There were Chicagoans Tuesday unaware that there was a hotly contested mayoral election, through infirmity or indifference.
Some knew of it, but only vaguely, and couldn’t give specifics, like who was running.
“I’ve heard it on TV, but didn’t catch the names,” said Raymond Tatela, 57, a heavily bearded man standing in front of the 7-Eleven at McLean and Damen. “I’ve heard the mayoral election is most important.”
Has he heard of Rahm Emanuel?
Others knew but don’t care — or cared so much about particular passions that voting became impossible for them.
With all the attention on the half of eligible Chicagoans expected to make it to the polls — a big turnout, by our standards, considering that last-year’s February elections barely drew a quarter of possible voters — I thought it might be worthwhile to tap the shoulders of the half that didn’t vote to ask them why.
“I just didn’t really pay attention,” said Trisha Underwood, a clerk at Hats Plus, 4706 W. Irving Park Rd.
Did she know who was running?
“No,” she said.
Not one? Not one candidate?
“Oh God . . . ” said Underwood, thinking. “I met Rahm Emanuel the other day. I saw him at Jewel.

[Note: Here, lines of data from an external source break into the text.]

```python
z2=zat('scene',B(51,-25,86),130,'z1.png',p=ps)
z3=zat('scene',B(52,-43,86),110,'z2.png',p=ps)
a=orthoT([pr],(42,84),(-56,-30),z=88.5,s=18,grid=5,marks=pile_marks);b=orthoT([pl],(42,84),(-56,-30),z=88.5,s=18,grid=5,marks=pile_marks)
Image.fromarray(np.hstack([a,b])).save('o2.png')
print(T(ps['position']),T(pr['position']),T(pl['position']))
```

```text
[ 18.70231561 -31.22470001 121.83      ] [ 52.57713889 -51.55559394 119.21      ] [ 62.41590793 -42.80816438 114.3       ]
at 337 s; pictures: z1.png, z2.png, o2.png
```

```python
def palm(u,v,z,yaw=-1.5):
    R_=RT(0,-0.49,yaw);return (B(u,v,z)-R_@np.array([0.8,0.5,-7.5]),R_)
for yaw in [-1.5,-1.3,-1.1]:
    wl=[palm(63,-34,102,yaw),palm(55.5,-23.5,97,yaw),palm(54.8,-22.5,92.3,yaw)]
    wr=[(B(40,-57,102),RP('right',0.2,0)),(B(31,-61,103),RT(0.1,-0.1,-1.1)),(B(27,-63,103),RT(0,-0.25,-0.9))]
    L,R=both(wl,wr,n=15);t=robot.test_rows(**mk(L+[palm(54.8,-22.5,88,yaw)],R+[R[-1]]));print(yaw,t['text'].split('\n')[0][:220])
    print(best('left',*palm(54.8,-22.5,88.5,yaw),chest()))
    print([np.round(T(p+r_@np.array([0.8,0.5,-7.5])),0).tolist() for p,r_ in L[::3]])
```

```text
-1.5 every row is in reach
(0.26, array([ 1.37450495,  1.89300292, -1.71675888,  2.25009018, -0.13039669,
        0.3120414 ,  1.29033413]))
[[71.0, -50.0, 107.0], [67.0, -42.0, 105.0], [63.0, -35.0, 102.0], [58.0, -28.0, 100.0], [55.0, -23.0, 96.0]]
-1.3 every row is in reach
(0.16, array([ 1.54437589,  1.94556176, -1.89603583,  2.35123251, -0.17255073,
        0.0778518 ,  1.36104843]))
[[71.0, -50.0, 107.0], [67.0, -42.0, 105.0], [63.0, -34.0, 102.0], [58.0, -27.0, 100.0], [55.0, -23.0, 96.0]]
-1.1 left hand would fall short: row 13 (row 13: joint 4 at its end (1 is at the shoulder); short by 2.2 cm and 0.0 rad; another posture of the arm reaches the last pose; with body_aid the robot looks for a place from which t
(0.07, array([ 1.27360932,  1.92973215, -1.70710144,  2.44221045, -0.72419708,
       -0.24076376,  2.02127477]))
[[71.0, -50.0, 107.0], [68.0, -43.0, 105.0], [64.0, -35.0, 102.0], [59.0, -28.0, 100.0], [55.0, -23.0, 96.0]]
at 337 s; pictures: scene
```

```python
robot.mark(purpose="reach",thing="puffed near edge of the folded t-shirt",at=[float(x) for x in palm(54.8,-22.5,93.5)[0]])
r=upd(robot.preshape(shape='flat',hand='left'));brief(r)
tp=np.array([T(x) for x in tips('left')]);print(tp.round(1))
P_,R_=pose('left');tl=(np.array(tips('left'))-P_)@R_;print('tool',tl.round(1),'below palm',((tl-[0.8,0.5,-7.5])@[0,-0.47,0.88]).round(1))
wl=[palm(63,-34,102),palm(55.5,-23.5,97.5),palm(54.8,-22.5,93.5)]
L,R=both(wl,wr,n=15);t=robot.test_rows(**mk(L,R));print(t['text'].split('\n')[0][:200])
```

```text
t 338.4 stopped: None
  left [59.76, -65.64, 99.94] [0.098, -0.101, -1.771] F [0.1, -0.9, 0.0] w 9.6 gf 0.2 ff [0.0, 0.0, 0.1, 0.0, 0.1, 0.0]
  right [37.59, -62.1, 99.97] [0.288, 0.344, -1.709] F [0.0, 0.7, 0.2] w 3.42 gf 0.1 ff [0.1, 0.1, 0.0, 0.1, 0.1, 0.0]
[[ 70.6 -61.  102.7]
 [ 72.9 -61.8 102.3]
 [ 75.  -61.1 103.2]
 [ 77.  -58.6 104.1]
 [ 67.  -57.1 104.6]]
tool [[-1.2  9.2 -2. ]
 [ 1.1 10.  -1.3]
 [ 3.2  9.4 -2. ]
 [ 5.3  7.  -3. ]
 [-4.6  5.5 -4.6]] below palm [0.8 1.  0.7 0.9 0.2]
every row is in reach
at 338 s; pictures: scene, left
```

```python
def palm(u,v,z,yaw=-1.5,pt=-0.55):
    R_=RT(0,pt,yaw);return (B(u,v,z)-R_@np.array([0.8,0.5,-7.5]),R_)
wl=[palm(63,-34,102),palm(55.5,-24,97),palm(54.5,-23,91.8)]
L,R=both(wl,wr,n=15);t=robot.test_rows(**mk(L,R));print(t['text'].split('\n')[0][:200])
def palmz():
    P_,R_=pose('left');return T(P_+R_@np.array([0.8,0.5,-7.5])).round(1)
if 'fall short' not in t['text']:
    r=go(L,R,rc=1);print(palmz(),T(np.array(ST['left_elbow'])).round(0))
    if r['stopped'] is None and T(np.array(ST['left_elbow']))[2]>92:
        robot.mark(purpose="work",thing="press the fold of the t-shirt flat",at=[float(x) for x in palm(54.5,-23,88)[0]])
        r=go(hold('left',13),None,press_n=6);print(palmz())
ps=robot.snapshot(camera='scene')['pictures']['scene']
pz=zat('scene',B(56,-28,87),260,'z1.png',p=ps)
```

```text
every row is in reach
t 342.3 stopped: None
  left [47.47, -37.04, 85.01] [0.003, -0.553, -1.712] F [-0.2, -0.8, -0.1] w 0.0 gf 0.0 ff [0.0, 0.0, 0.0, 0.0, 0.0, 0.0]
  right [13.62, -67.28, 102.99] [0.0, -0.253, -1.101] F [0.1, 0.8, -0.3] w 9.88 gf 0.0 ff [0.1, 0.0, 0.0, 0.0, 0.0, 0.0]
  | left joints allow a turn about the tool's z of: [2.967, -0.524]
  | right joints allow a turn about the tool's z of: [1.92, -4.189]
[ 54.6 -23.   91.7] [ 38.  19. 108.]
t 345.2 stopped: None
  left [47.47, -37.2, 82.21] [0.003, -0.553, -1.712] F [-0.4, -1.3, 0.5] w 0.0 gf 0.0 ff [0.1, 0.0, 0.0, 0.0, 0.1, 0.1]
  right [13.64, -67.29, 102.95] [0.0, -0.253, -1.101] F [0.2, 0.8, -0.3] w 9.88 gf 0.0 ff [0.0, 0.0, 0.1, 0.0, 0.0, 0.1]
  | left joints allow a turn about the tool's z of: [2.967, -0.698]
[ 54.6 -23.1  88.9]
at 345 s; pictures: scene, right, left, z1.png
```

I shook his hand.”
Yet, she didn’t want to vote for him?
“No, I’m not very political,” said Underwood, 29, a Taft High School graduate.
“I don’t vote,” said Brandon Robinson, 26, an accounting student at Chicago State University waiting for lunch at the Soul Vegetarian Restaurant, 205 E. 75th St. “I wasn’t paying attention.”
“I don’t feel I’m informed,” said Brittany Pisano, 31, a barista taking her cigarette break in front of the Map Room at Armitage and Hoyne. “All the information I’m given doesn’t seem to tell me anything.”
Some had the will, but botched the process.
“I thought I was registered,” said a 33-year-old mother who didn’t want to use her name. “I feel awful for not being registered. The weeks slid past me.”
She also showed a fatalism characteristic among non-voters.
“All the funding is being cut no matter who you vote for,” she said, chasing after her 3-year-old daughter.
Bobbie Knox, who lives at 110th and Sangamon, would have voted, but she had an 8 a.m. flight at O’Hare, heading to Atlanta to visit their grandchildren, said her husband, Hosea Knox, adding he would “probably vote.”
“I know who’s going to win already,” said Knox, owner of Elmo’s Tombstone Service, 6023 S. State. “You know then who went to the White House? That’s who’s going to win.”
Some practical objections grew more complex and heated upon reflection.
“I gotta watch the shop,” said Wing Kwan, owner of Suntek Business Solutions, 754 W. 35th St., a small storefront cluttered with broken electronics.
“To be honest, I don’t really care who is the mayor,” added the 29-year-old. “They are all the same. People behind them make the decisions.” He shook his head.
“They give you promises, they give you hope, and it’s all lies.”
Again and again I was told that shadowy forces make voting meaningless.
“I don’t vote because I feel, as an American citizen, there is a conspiracy between politicians, banks and the Federal Reserve system,” said Aalim Mohammad, a trainer at the Chicago Boxing Club, 3508 S. Halsted, over the thrum of speed bags being punched at the gym. “I don’t vote because of special interest groups and lobbyists.”
The 52-year-old said powerful interests conspire when picking candidates like Emanuel.
“They’re all the same — that’s why Obama sent him — Obama didn’t have a choice. They told him to send him.”
Across the street, at the Bridgeport Tattoo Company, 3527 S. Halsted, owner David Siemers said he just isn’t the voting sort.
“I just never have been a big voter,” he said.
Doesn’t that perspective merely turn over the important decisions to others?
“They can vote for me. In the big sea of millions of votes, my little opinion doesn’t matter.”
The 39-year-old father of three is covered with his trade, tattooed to his wrists, over his neck, a “21” — his nickname — by his right eye, a “312” and a shamrock by his left.
Siemers said if he did vote, it would be for Emanuel and Ald. James Balcer (11th) “and both of them are going to win anyway.”